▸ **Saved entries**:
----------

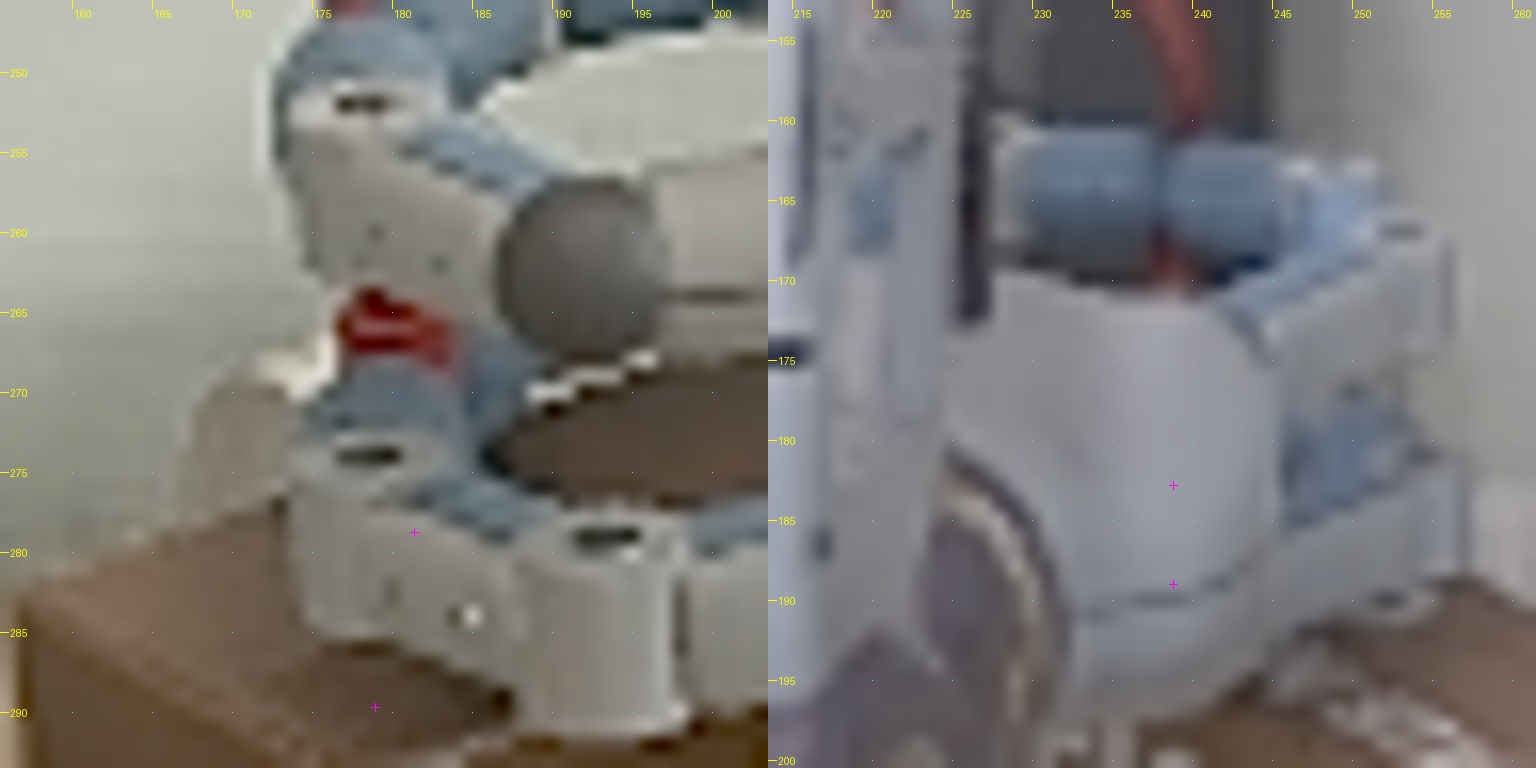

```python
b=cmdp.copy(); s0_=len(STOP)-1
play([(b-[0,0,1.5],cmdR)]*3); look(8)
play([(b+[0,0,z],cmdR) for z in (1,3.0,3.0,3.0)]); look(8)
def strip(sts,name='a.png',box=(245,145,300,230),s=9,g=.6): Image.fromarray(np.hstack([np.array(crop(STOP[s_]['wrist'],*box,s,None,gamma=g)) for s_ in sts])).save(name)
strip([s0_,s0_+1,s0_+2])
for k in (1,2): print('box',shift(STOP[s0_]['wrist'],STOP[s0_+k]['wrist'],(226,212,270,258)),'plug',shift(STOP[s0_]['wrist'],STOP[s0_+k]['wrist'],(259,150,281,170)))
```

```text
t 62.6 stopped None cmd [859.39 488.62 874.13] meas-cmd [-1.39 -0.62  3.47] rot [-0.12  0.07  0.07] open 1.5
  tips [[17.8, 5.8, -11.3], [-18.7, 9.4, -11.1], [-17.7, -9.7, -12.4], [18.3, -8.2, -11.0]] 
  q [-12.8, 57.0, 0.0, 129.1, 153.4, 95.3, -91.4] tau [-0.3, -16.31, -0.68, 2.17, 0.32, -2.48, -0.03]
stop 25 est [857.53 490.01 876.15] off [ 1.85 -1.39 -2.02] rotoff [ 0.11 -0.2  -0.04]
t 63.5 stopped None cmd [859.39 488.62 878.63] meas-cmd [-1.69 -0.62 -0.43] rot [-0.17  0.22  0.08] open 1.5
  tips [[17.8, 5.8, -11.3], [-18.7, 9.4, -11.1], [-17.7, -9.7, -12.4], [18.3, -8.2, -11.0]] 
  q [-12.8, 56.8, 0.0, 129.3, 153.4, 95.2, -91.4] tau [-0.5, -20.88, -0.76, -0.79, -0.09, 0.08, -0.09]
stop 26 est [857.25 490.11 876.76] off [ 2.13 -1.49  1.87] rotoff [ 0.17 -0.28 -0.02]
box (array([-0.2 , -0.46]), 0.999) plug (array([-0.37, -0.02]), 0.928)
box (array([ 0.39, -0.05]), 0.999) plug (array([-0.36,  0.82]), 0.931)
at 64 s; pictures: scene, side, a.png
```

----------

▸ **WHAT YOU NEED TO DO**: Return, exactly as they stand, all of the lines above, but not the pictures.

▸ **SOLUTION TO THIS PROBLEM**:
```python
b=cmdp.copy(); s0_=len(STOP)-1
play([(b-[0,0,1.5],cmdR)]*3); look(8)
play([(b+[0,0,z],cmdR) for z in (1,3.0,3.0,3.0)]); look(8)
def strip(sts,name='a.png',box=(245,145,300,230),s=9,g=.6): Image.fromarray(np.hstack([np.array(crop(STOP[s_]['wrist'],*box,s,None,gamma=g)) for s_ in sts])).save(name)
strip([s0_,s0_+1,s0_+2])
for k in (1,2): print('box',shift(STOP[s0_]['wrist'],STOP[s0_+k]['wrist'],(226,212,270,258)),'plug',shift(STOP[s0_]['wrist'],STOP[s0_+k]['wrist'],(259,150,281,170)))
```

```text
t 62.6 stopped None cmd [859.39 488.62 874.13] meas-cmd [-1.39 -0.62  3.47] rot [-0.12  0.07  0.07] open 1.5
  tips [[17.8, 5.8, -11.3], [-18.7, 9.4, -11.1], [-17.7, -9.7, -12.4], [18.3, -8.2, -11.0]] 
  q [-12.8, 57.0, 0.0, 129.1, 153.4, 95.3, -91.4] tau [-0.3, -16.31, -0.68, 2.17, 0.32, -2.48, -0.03]
stop 25 est [857.53 490.01 876.15] off [ 1.85 -1.39 -2.02] rotoff [ 0.11 -0.2  -0.04]
t 63.5 stopped None cmd [859.39 488.62 878.63] meas-cmd [-1.69 -0.62 -0.43] rot [-0.17  0.22  0.08] open 1.5
  tips [[17.8, 5.8, -11.3], [-18.7, 9.4, -11.1], [-17.7, -9.7, -12.4], [18.3, -8.2, -11.0]] 
  q [-12.8, 56.8, 0.0, 129.3, 153.4, 95.2, -91.4] tau [-0.5, -20.88, -0.76, -0.79, -0.09, 0.08, -0.09]
stop 26 est [857.25 490.11 876.76] off [ 2.13 -1.49  1.87] rotoff [ 0.17 -0.28 -0.02]
box (array([-0.2 , -0.46]), 0.999) plug (array([-0.37, -0.02]), 0.928)
box (array([ 0.39, -0.05]), 0.999) plug (array([-0.36,  0.82]), 0.931)
at 64 s; pictures: scene, side, a.png
```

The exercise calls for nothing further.